What is the difference between dvh, svh and lvh?

svh (small viewport height) is the viewport height with the browser UI fully visible, the smallest it will ever be. lvh (large viewport height) is the viewport height with the browser UI fully hidden, the largest it will ever be. dvh (dynamic viewport height) updates in real time as the browser UI shows or hides. For most full-height layouts, svh is the safest choice because it never causes overflow.

Why does 100vh not work on mobile?

Mobile browsers include their address bar and tab bar in the viewport height measurement. So 100vh equals the full screen including that browser UI, which means content gets cut off at the bottom on load. When the user scrolls, the browser UI retracts and 100vh becomes taller than the visible area, causing a layout jump. The svh, dvh and lvh units were introduced to solve this.

Should I use dvh or svh?

Use svh when content must not overflow and a small gap at the bottom is acceptable. This is the right choice for most hero sections.

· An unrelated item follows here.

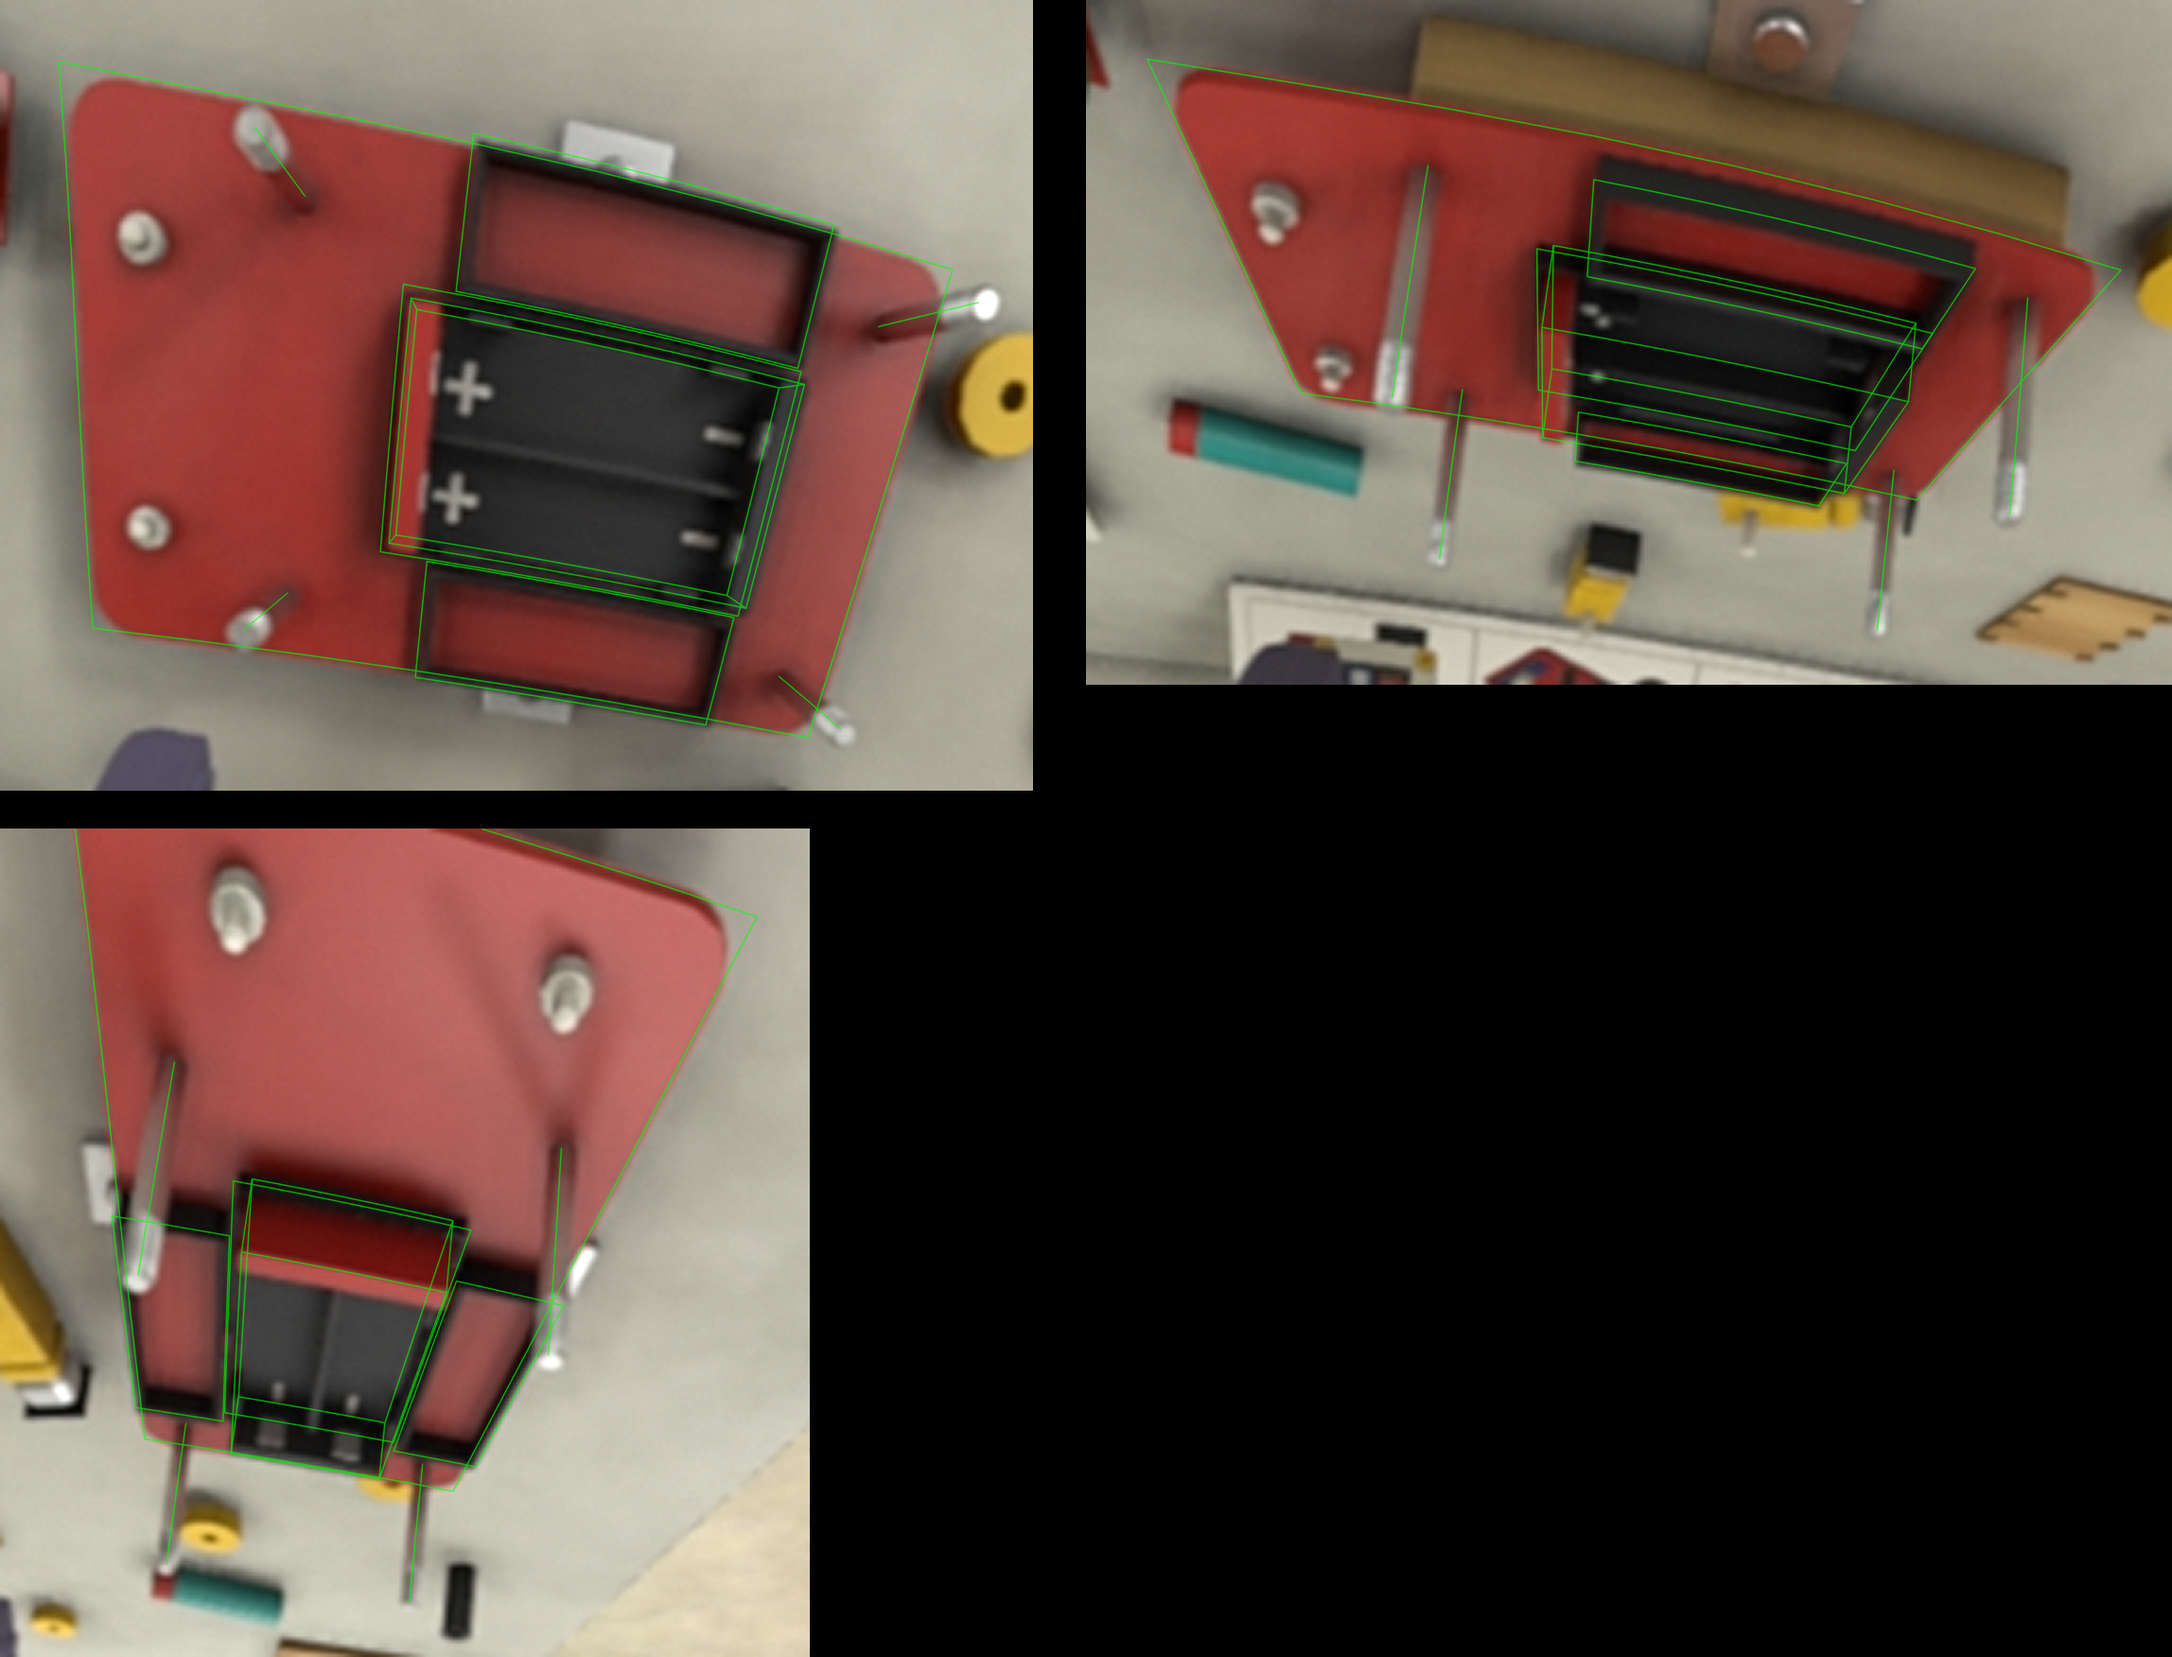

Use dvh when you need the layout to always fill the exact visible screen and have confirmed on a real device that the constant resizing does not cause visual jank.

What browsers support dvh, svh and lvh?

Chrome 108, Safari 15.4, Firefox 101, and Edge 108. Global support is above 90% as of 2026. Write a vh fallback before the svh or dvh declaration to handle older browsers.

Does the same problem exist for vw with dvw, svw and lvw?

Yes, the same family exists for width: svw, lvw, and dvw. However the problem is much less common in practice because mobile browser UI does not resize the viewport horizontally, only vertically. The height variants are what you will encounter and need in real projects.